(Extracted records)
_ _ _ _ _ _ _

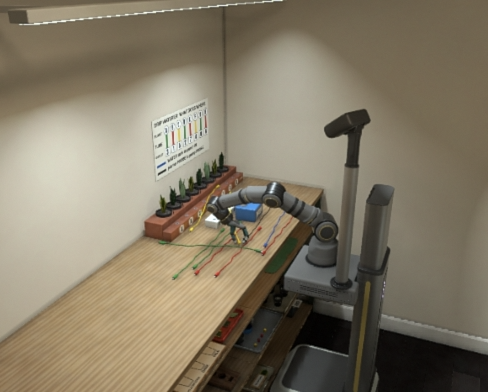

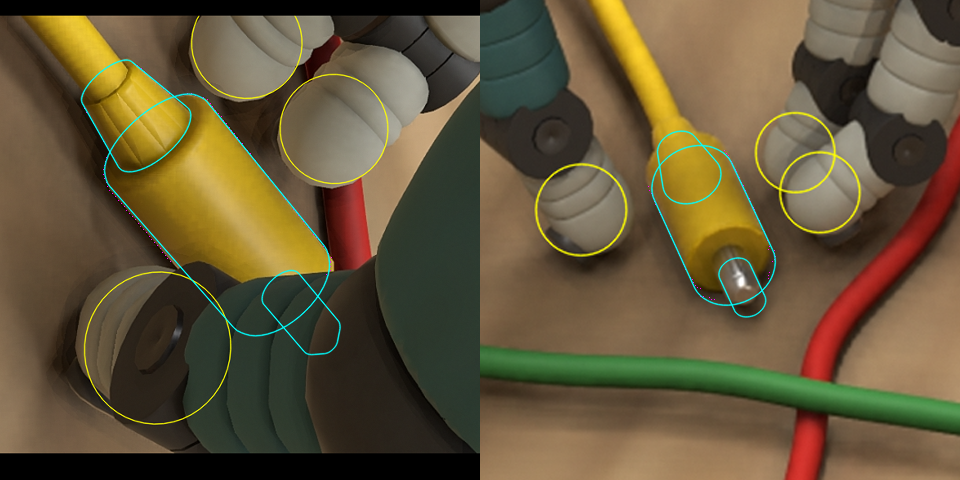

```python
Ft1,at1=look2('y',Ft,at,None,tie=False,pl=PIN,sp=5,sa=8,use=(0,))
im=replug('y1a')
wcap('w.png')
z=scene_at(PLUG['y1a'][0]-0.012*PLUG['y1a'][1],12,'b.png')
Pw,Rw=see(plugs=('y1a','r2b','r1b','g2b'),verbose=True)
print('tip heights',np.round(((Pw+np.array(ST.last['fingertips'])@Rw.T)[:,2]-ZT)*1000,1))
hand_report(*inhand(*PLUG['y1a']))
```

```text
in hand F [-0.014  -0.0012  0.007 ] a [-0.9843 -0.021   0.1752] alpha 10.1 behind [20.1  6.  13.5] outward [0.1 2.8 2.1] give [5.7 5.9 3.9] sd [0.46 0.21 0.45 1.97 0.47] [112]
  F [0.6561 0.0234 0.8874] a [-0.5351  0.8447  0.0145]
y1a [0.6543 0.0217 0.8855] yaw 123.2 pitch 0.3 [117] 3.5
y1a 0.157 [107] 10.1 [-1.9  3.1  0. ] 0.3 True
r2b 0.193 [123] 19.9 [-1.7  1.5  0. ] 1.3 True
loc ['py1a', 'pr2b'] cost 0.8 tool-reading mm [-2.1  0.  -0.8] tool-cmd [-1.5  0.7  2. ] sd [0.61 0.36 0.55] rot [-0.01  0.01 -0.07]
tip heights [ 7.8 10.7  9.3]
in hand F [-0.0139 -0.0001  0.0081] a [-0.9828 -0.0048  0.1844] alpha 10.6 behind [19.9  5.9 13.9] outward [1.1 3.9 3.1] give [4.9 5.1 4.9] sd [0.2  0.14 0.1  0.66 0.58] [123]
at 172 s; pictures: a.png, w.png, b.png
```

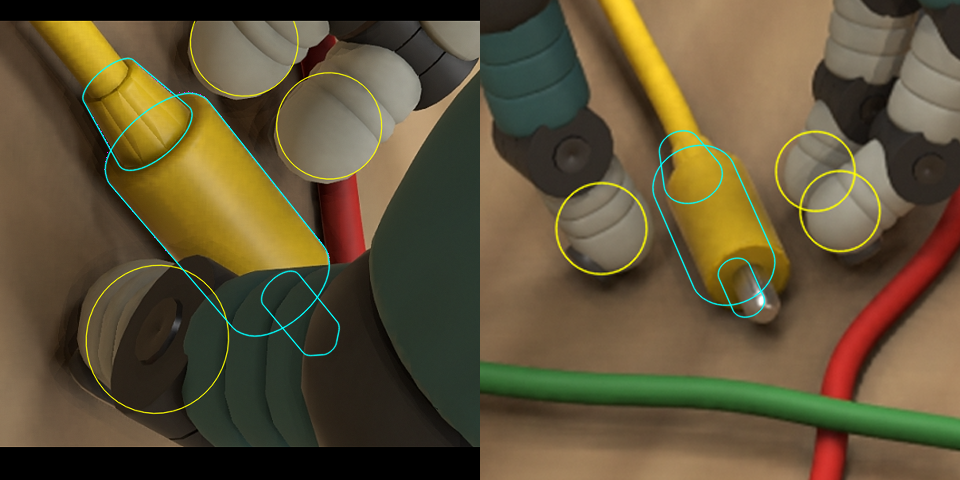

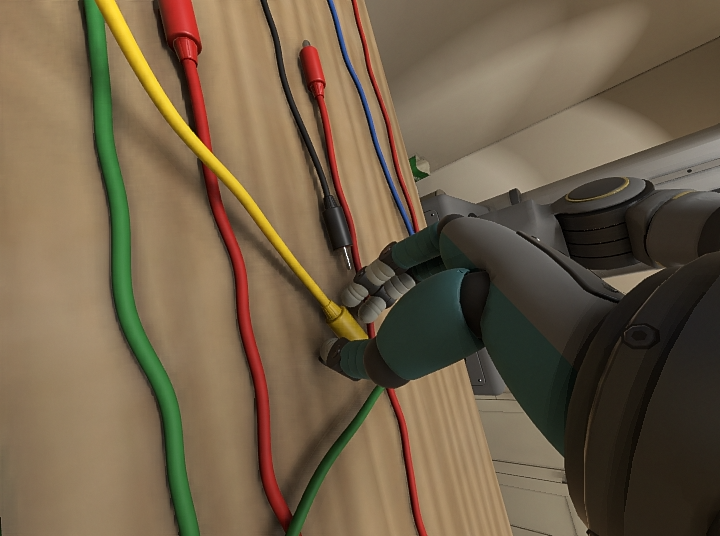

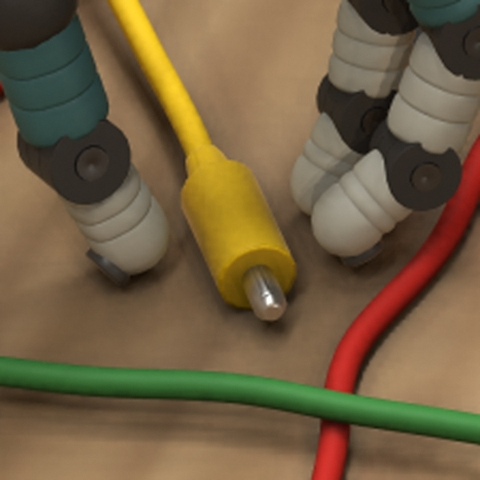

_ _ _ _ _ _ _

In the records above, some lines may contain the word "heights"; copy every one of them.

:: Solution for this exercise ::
print('tip heights',np.round(((Pw+np.array(ST.last['fingertips'])@Rw.T)[:,2]-ZT)*1000,1))
tip heights [ 7.8 10.7  9.3]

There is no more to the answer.